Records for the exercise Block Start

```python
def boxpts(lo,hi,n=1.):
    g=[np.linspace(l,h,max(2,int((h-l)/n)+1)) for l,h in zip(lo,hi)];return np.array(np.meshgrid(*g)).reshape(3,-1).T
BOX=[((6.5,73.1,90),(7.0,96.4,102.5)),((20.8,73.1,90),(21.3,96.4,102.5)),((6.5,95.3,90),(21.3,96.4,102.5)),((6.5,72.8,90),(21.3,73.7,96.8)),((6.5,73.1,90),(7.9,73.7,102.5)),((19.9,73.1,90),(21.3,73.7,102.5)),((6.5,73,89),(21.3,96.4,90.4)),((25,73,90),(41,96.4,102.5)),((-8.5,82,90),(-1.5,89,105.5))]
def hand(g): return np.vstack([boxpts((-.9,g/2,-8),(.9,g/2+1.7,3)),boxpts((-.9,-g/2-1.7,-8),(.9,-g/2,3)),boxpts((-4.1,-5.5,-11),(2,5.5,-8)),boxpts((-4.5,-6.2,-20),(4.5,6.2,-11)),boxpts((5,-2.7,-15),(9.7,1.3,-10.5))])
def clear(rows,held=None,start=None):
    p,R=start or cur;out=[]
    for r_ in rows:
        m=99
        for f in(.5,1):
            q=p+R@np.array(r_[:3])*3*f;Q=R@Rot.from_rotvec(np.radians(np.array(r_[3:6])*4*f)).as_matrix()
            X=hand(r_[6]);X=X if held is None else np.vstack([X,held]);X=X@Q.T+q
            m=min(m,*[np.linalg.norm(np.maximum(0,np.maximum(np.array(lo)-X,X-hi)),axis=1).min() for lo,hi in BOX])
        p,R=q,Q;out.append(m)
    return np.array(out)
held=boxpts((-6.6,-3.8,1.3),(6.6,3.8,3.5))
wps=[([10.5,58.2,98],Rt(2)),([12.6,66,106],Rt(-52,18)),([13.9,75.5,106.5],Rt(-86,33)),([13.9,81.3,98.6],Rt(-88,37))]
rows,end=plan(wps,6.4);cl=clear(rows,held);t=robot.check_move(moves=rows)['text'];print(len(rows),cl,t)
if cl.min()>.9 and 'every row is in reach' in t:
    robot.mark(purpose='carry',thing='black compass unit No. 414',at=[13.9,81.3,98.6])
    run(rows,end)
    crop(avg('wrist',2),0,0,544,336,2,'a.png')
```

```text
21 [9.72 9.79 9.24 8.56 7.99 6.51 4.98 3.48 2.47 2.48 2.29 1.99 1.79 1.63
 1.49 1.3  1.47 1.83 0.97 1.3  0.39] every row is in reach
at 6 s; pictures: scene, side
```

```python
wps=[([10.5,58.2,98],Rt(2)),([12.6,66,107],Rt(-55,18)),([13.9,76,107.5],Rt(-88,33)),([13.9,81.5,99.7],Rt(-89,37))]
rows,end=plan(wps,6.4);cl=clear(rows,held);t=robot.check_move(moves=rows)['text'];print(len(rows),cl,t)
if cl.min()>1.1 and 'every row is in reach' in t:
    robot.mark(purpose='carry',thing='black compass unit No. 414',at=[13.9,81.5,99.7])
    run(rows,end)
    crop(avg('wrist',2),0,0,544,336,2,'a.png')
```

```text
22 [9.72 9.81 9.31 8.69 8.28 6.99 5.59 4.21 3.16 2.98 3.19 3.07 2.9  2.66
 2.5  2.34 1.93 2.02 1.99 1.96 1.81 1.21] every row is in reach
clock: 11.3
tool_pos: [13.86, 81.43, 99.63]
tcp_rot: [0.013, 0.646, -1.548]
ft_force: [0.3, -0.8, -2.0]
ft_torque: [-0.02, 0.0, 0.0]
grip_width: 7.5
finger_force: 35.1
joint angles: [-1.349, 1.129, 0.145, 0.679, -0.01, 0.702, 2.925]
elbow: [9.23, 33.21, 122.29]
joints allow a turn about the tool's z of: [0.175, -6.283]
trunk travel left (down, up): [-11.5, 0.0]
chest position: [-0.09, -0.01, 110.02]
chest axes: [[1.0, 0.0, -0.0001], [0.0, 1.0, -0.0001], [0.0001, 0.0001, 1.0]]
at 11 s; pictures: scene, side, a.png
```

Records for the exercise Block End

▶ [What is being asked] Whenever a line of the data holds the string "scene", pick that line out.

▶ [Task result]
at 6 s; pictures: scene, side
at 11 s; pictures: scene, side, a.png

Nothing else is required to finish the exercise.